Those of you who know me know I have been bouncing from one rough life event to another for years, without really any time to take a breath in between. I can state well enough the things that have happened to me, but haven't had much energy to delve deeply into what those things have done to me. In the time off work since my partner had major surgery (yup, another fun crisis), I had time to start pulling at threads, to get a Mental Health Care Plan, see a psych and talk to a counsellor. As much as I always knew my life has been a steaming pile of crap, the threads I am pulling are connecting dots and giving rise to possible clarifications of events and what has arisen in their wake.

My childhood was severely neglectful. Mostly emotionally, but also in some physical ways. We kids didn't sleep in the (perfectly good) house, we slept in a caravan nearby - Mum cleaned up her and Dad's bedroom and the kitchen after the mouse plagues, but apparently our rooms weren't worth the effort. He carries on about her "unfit" parenting, but it's not like Dad did anything about it either. We were fed and clothed well enough. Never a lot of attention from either of them. I don't remember a single hug from either one during my childhood. Mum would immediately disinfect her hands if by some chance she came to touch one of us. Some years later, post parental divorce, Mum's settlement money ran out and we endured a brief stint without a home, a much longer (years) stint of inadequate food and no hot water.

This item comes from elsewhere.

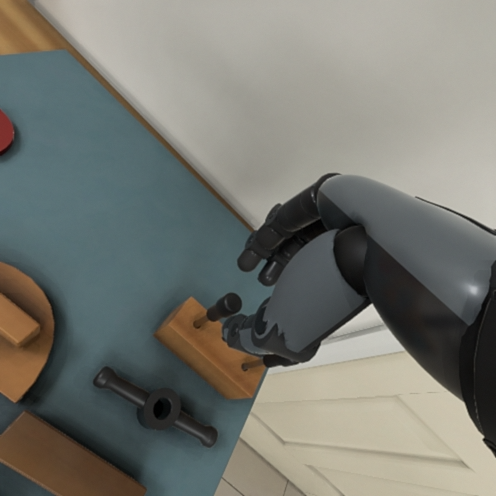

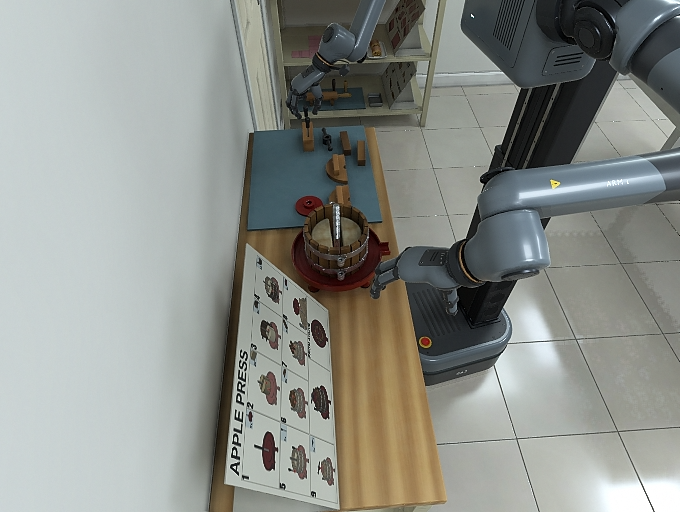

I actually became pretty functional after moving out. Worked, studied, maintained a place on my own. Went through a couple of less than healthy relationships and endured with surprising resilience. Then came the last relationship. First two years, no major problems. Then bam, he's unfaithful. Enter ol' Blue's depression, that's the straw that breaks the camel's back. Damn fool remained in contact with him and we tried again at the relationship. To be fair, he didn't repeat that particular mistake. He tried hard to redeem himself and be a better partner. Until the ring was on the finger. Engagement in place, all effort fell away little by little. Dear gods did the neglect become overwhelmingly severe. I kind of got that there was a theme, but it's literally only now, years after breaking up with him, that I see why it was that straw that began my depression - just how closely what he did mirrored my parents' behaviour.

305 Replies 305

Hey EM,

Nothing useful from the tests. Cortisol levels normal. Antibodies for glandular fever (i.e. I've had it at some point) but nothing to suggest it's currently active. No answer, and no suggestion for what else to look into, just "address lifestyle things" - I work less than I've worked in years, I'm more wiped than when I worked twice this much, gimme a damn break.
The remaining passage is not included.